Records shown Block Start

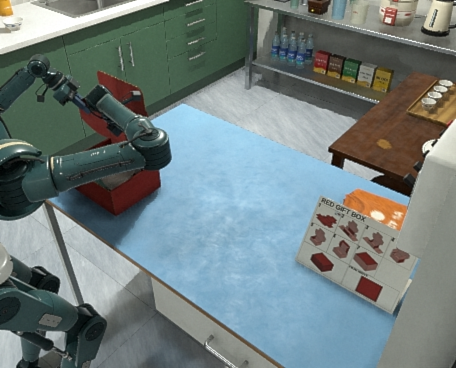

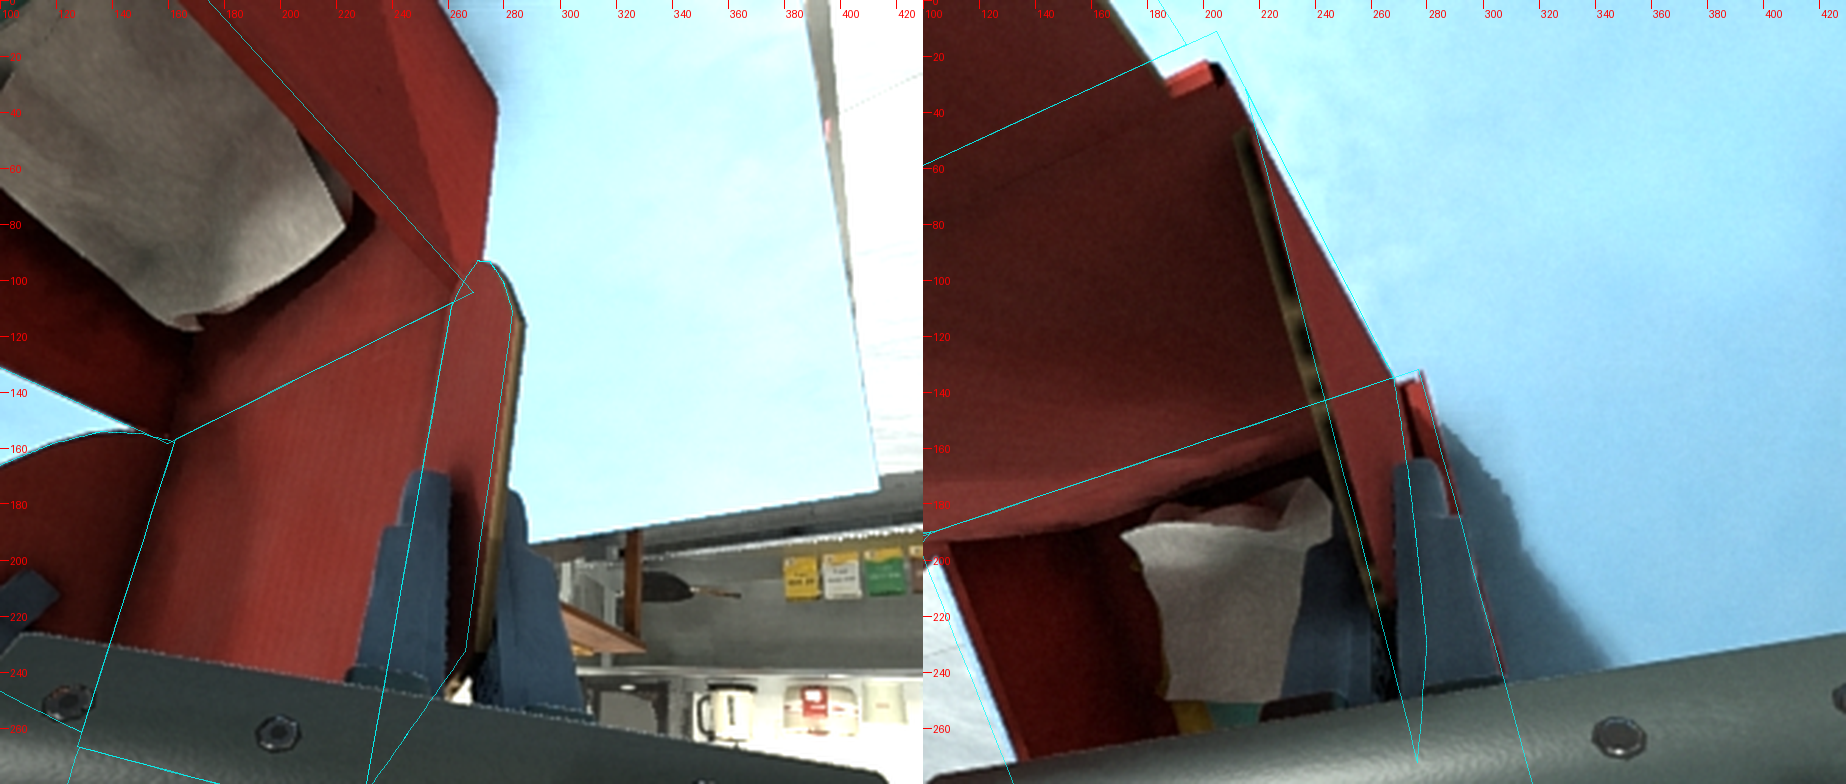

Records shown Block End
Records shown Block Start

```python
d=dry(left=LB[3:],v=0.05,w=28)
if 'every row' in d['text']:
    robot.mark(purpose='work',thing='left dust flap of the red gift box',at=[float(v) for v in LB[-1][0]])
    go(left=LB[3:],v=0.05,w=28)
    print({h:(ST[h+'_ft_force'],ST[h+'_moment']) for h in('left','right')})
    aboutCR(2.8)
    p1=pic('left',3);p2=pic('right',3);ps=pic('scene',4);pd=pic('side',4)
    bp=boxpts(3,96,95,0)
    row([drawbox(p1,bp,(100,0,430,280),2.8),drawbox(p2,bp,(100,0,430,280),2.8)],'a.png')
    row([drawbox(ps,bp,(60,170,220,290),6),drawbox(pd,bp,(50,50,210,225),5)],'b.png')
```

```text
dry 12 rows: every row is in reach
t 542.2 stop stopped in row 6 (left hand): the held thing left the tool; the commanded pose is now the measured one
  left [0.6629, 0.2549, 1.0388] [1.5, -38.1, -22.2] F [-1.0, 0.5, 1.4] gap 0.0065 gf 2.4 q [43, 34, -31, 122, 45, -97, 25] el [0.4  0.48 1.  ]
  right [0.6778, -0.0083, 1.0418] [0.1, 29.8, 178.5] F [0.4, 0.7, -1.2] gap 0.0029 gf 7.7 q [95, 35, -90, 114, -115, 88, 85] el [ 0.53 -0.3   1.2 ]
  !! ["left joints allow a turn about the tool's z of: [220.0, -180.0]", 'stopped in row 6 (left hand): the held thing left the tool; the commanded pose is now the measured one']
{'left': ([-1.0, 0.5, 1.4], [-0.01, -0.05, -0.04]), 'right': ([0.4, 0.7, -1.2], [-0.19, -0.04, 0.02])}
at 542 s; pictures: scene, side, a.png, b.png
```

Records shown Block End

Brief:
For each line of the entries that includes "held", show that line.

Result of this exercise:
t 542.2 stop stopped in row 6 (left hand): the held thing left the tool; the commanded pose is now the measured one
  !! ["left joints allow a turn about the tool's z of: [220.0, -180.0]", 'stopped in row 6 (left hand): the held thing left the tool; the commanded pose is now the measured one']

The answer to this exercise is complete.